Josh decides rather strangely to send 48 year old food litigation lawyer Nate O’Riley to Brazil to look for Rachael. At the time of Troy’s death alcoholic Nate is drying out in a rehab centre for the umpteenth time and hardly the most suitable choice for the task and the temptations on the way. With 2 failed marriages and children that don’t like him, Nate’s excess baggage includes self-pity and to a certain extent the self-delusion of an alcoholic who has often stumbled at the hurdles of reform.

Nate travels to the Brazilian jungle while the Phelan heirs and their many legal advisers wrangle greedily over the inheritance. The Testament swings back and forth between both aspects of the story but my favourite parts were the descriptions of Nate sailing down an alligator infested river in a storm and the settlement of hostile semi-naked Ipica Indians and their surroundings.

I won’t say any more about the plot except that the will was read 2 weeks instead of a month after Troy’s death as he specified. I found that rather odd and there was no real reason given for not carrying out Troy’s last wishes, certainly not enough to affect the plot.

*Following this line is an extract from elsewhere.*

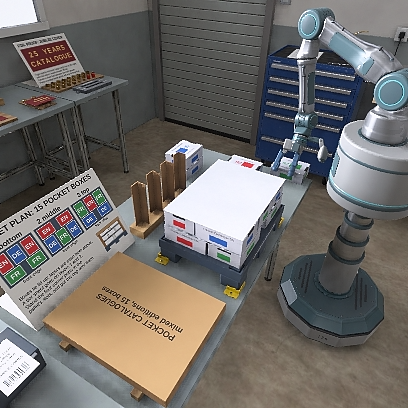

I haven’t read anything by John Grisham before and only picked The Testament in the library because of reading enthusiastic opinions about some of his other books. I wasn’t disappointed in my choice and found the storyline interesting enough to want to read to the end and find out what happens although it didn’t totally absorb me to a point where I couldn’t put the book down. I found some of the plot implausible but it seemed to strengthen rather than weaken this piece of fiction.

The main character Nate was well described and it was quite easy to build up empathy with him, but in parts I wanted to give him a big nudge with an extreme part of my anatomy. Part of the implausibility of the book was the speed in which Nate managed to travel to a remote part of Brazil called the Panatel, have some adventures and find Rachel with little information to go on.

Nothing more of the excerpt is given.